In order to achieve this, the number of rotations of the surface plate 1 and the amount of movement of the tool 17 in the radial direction E per one rotation of the surface plate 1 must be appropriately selected in relation to the depth of cut of the tool 17 and the shape of the tool tip. It's just a matter of time.

After forming shallow grooves on the flat surface over the entire surface as described above, as shown in FIG.
A spiral groove 2 with a larger pitch and deeper depth is machined.

As a result, the surface plate of this embodiment having the shape shown in FIG. 1 can be easily obtained.

We conducted experiments with various dimensions and shapes for the shallow groove 3 and the deep groove 2, but as long as the inverted V-shaped peaks were formed using a tool trajectory that did not create a flat part, good machining was achieved regardless of these dimensions and shapes. It was found that accuracy was obtained.
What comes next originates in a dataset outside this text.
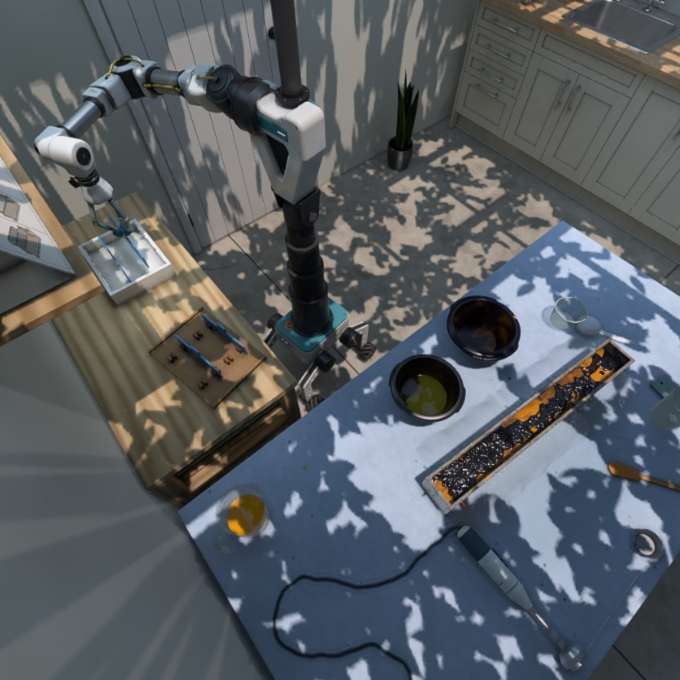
Effects of the Invention As described above, the present invention is capable of forming shallow grooves with small groove distances and inverted V-shaped peaks on the polishing surface plate under machining conditions such that no flat portion remains on the polishing surface of the polishing surface plate due to lathe machining. Provided spirally around the rotation axis. Similarly, by forming deep grooves with a large distance between the grooves in a spiral shape using lathe processing, it is possible to obtain a polished surface with fewer scratches and damaged layers caused by polishing.

[Brief explanation of drawings]

Fig. 1 is a configuration diagram of an embodiment of the polishing surface plate of the present invention, Fig. 2 is a measurement diagram of the shape of a shallow groove formed in the same embodiment, and Fig. 3 is a diagram showing the use of the polishing surface plate of the embodiment. The configuration diagram of the ferrite chip polishing machine shown in Figure 4 is shown in Figure 3.
Fig. 5 is an explanatory diagram of the polishing state in the polishing machine shown in Fig. 5.
Fig. 6 is an explanatory diagram of the method for machining shallow grooves on the surface plate of the embodiment, Fig. 7 is a detailed explanatory diagram of the tool trajectory when machining shallow grooves, and Fig. 8 is a diagram illustrating the deep groove of the embodying surface plate. An explanatory diagram of the groove machining method, Fig. 9 is an explanatory diagram of the lap machining, Fig. 10 is an external view of a conventional polishing surface plate, and Fig. 11 is an explanatory diagram of the groove processing method.
The figure is also an external view of a conventional polishing surface plate. 1... Polishing surface plate, 2, 3... Groove, 3a, 3b...
...Ditch slope, 4...Inverted V-shaped mountain.

Claims (1)

[Claims] 1. On the polishing surface of the surface plate, a deep groove with a large groove distance, a shallow groove with a small groove distance and a sloped wall surface, and an inverted V-shaped mountain formed by the slope of the shallow groove. , a polishing surface plate formed in a spiral shape.